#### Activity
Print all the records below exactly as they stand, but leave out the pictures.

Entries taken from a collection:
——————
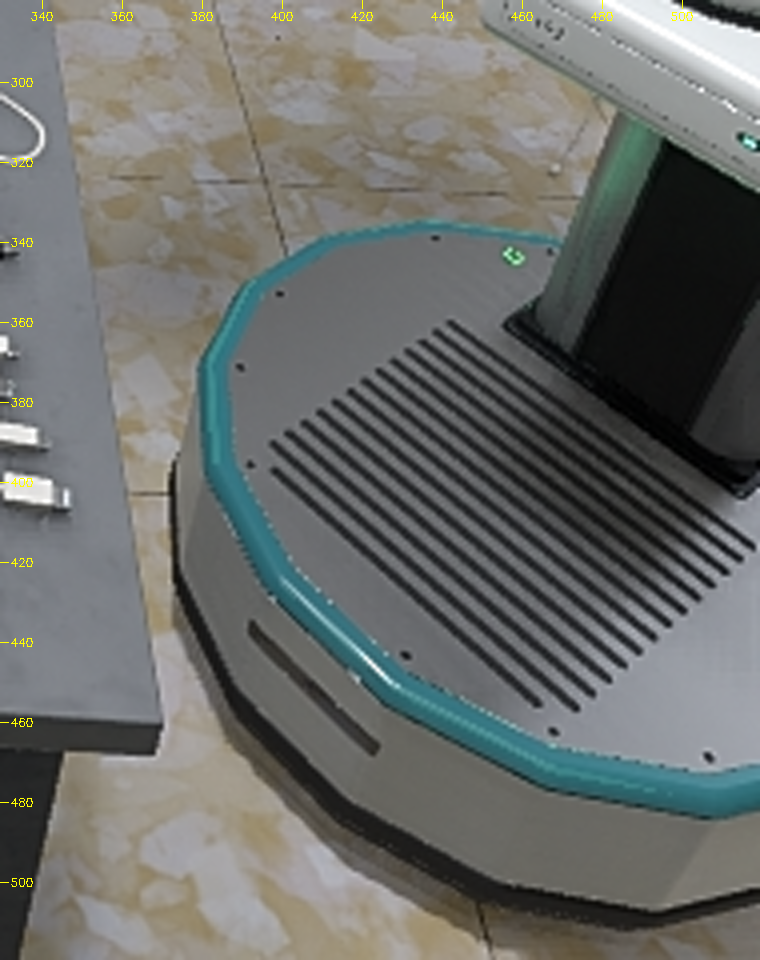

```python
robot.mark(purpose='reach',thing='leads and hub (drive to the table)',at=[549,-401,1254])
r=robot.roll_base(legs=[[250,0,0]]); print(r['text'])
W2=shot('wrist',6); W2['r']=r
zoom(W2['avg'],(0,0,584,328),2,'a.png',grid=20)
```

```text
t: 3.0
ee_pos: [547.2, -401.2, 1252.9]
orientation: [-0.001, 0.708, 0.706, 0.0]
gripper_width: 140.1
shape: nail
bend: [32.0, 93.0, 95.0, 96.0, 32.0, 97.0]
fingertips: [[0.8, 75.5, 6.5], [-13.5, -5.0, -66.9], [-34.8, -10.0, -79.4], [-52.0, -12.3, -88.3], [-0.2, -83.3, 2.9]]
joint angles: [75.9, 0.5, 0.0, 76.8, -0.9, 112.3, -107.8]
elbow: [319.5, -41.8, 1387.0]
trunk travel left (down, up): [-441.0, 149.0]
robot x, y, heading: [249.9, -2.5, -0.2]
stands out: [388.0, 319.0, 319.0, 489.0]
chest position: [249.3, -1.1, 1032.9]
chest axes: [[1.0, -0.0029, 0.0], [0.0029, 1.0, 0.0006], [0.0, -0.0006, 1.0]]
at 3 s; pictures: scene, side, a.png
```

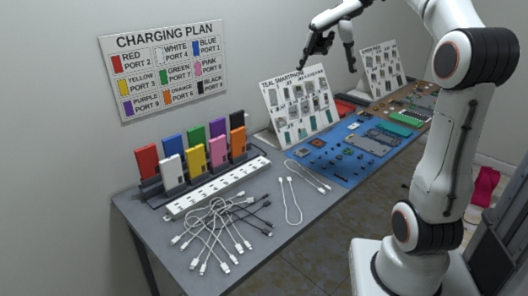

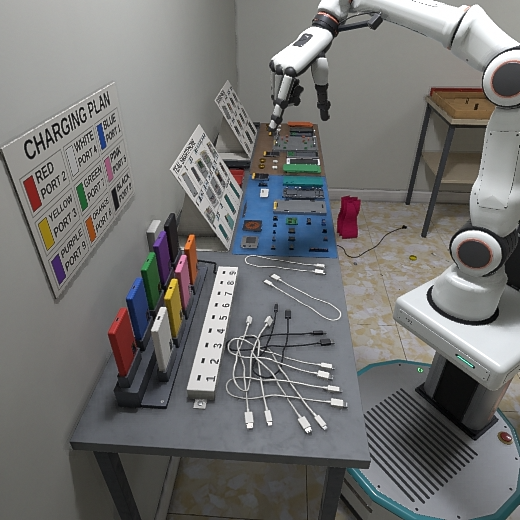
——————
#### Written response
```python
robot.mark(purpose='reach',thing='leads and hub (drive to the table)',at=[549,-401,1254])
r=robot.roll_base(legs=[[250,0,0]]); print(r['text'])
W2=shot('wrist',6); W2['r']=r
zoom(W2['avg'],(0,0,584,328),2,'a.png',grid=20)
```

```text
t: 3.0
ee_pos: [547.2, -401.2, 1252.9]
orientation: [-0.001, 0.708, 0.706, 0.0]
gripper_width: 140.1
shape: nail
bend: [32.0, 93.0, 95.0, 96.0, 32.0, 97.0]
fingertips: [[0.8, 75.5, 6.5], [-13.5, -5.0, -66.9], [-34.8, -10.0, -79.4], [-52.0, -12.3, -88.3], [-0.2, -83.3, 2.9]]
joint angles: [75.9, 0.5, 0.0, 76.8, -0.9, 112.3, -107.8]
elbow: [319.5, -41.8, 1387.0]
trunk travel left (down, up): [-441.0, 149.0]
robot x, y, heading: [249.9, -2.5, -0.2]
stands out: [388.0, 319.0, 319.0, 489.0]
chest position: [249.3, -1.1, 1032.9]
chest axes: [[1.0, -0.0029, 0.0], [0.0029, 1.0, 0.0006], [0.0, -0.0006, 1.0]]
at 3 s; pictures: scene, side, a.png
```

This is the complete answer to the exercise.